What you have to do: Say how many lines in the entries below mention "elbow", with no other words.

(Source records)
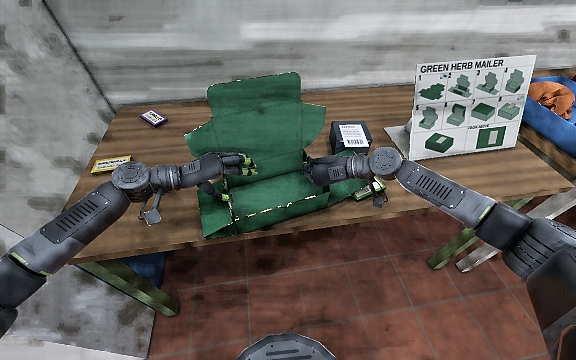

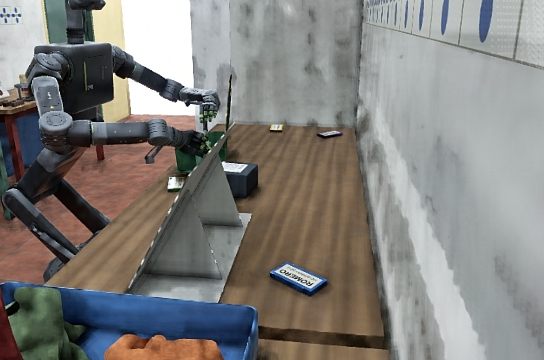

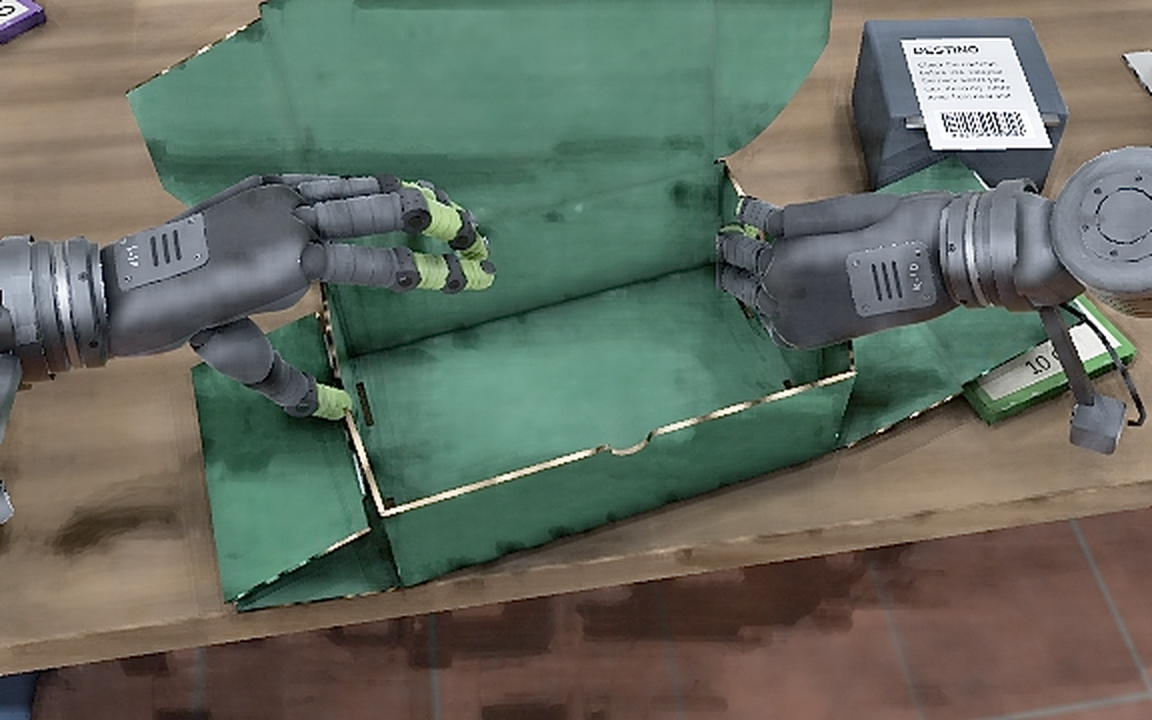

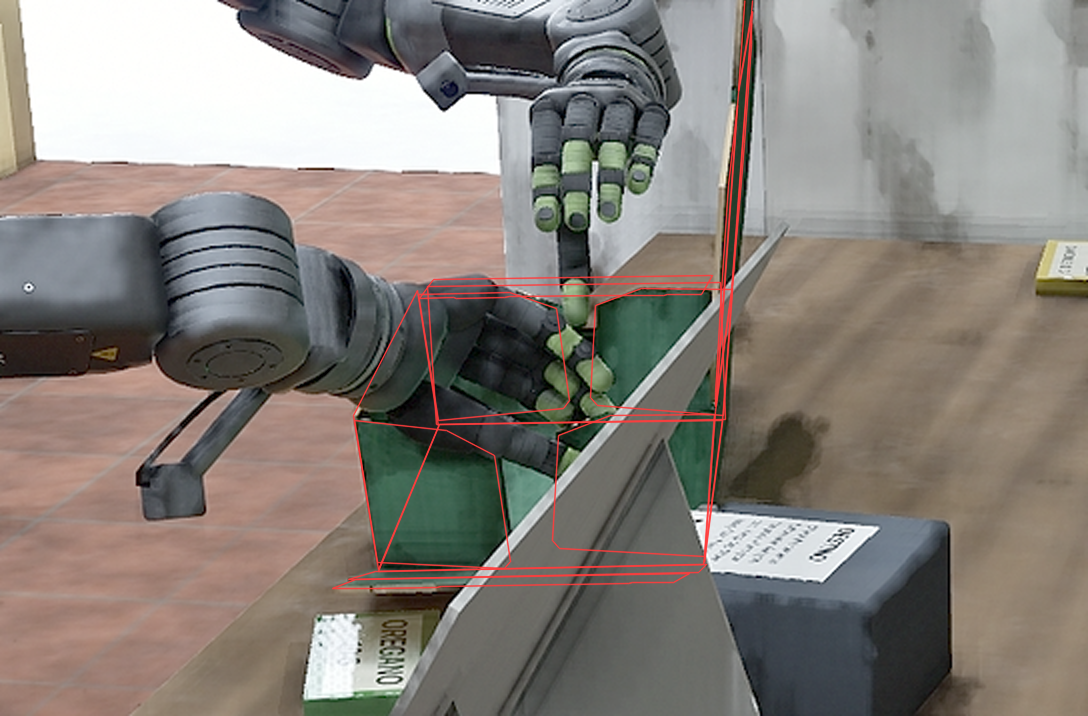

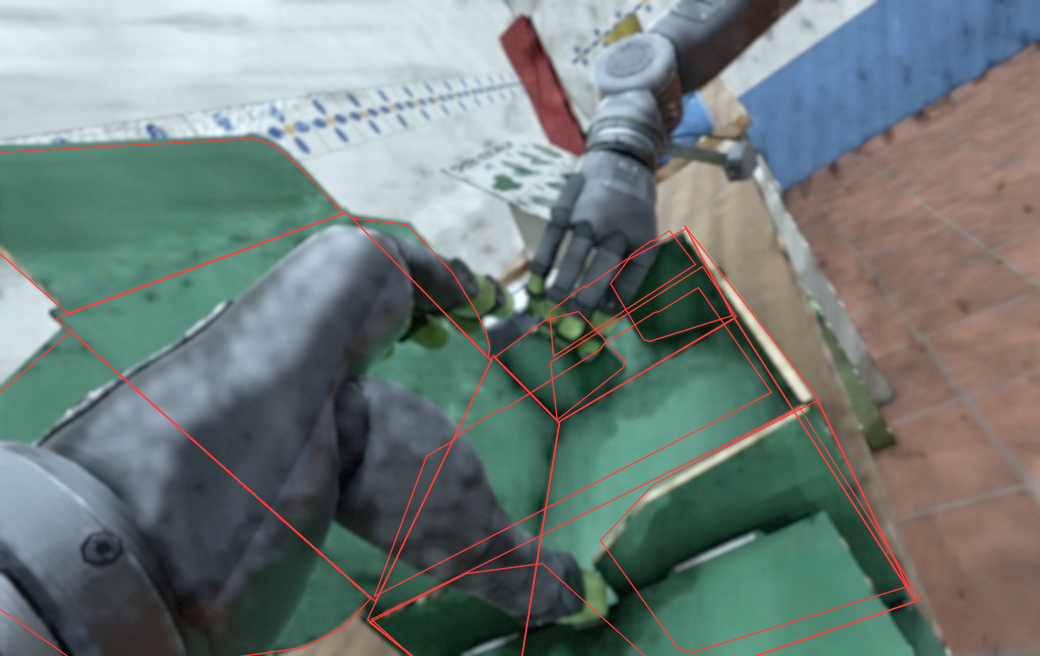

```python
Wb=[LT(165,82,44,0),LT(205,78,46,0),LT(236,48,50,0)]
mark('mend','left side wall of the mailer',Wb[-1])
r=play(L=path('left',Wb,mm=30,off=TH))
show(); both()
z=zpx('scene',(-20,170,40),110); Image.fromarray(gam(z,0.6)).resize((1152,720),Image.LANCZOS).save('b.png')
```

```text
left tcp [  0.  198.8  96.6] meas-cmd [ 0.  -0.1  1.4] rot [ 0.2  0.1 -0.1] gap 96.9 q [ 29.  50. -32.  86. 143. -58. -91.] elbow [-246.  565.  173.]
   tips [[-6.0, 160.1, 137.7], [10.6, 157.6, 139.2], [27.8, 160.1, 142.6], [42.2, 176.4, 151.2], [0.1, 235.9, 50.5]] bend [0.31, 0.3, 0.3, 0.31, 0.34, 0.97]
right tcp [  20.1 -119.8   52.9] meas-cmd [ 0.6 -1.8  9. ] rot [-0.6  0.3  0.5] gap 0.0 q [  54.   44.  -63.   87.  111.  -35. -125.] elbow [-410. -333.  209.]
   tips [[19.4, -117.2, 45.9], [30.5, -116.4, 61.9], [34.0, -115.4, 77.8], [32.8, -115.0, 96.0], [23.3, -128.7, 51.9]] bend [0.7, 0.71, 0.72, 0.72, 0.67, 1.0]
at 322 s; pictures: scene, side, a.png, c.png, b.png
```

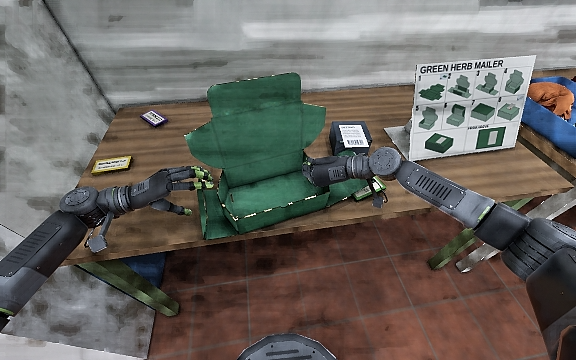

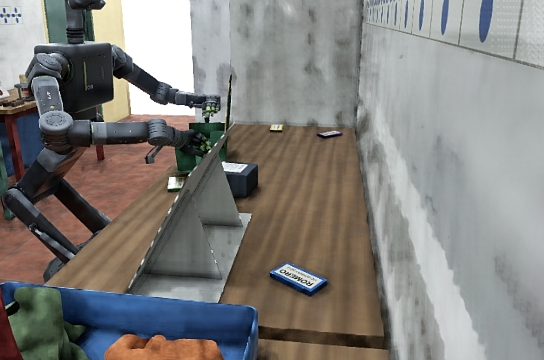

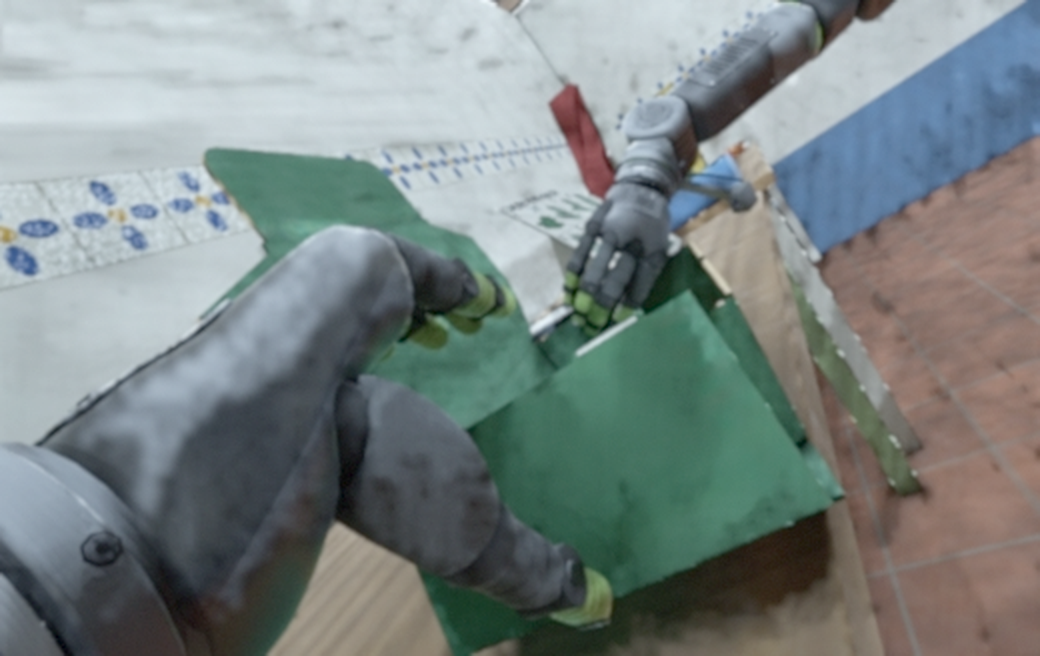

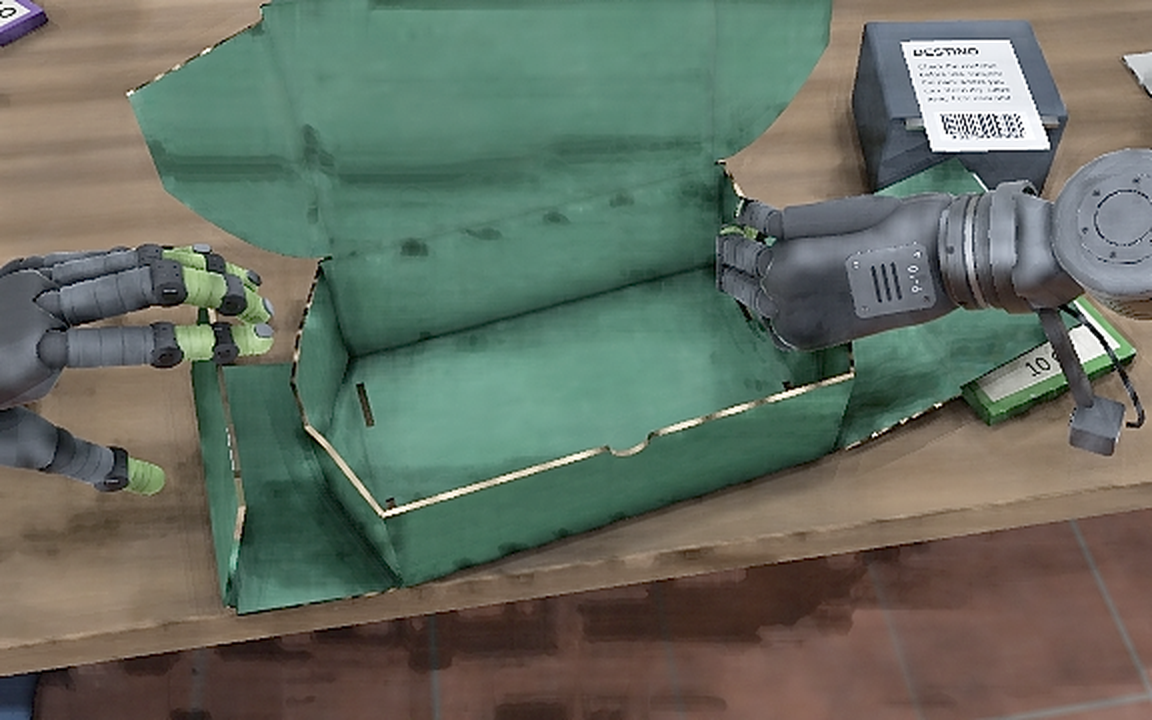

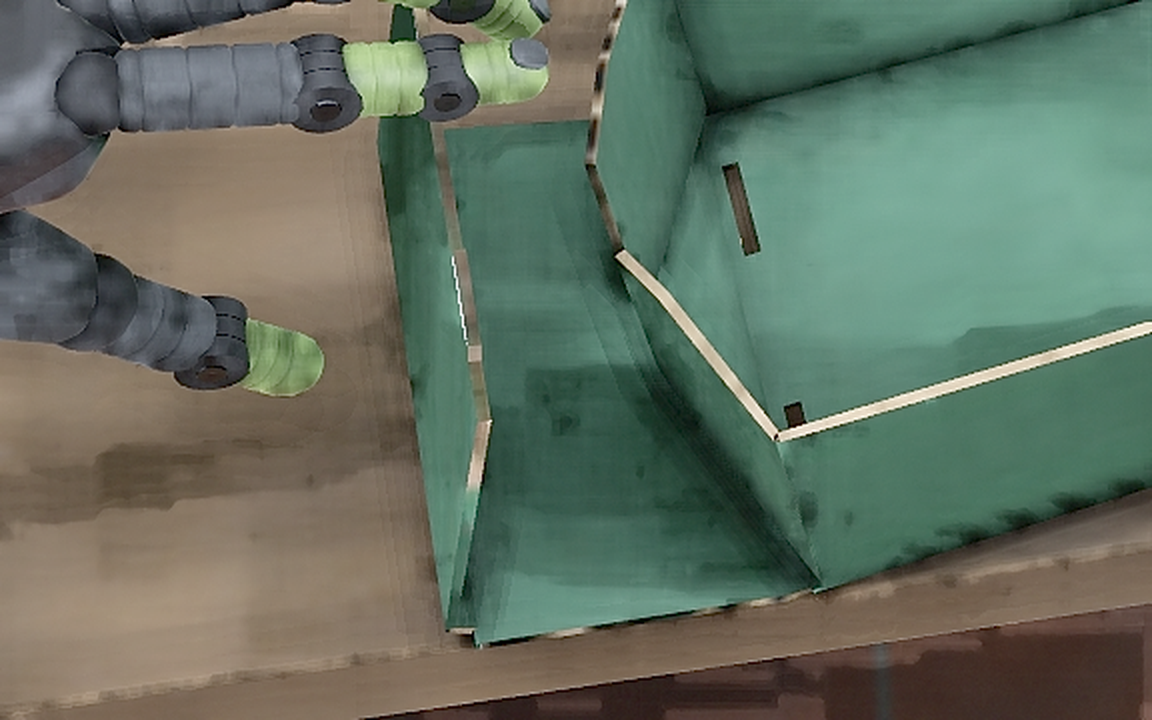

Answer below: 2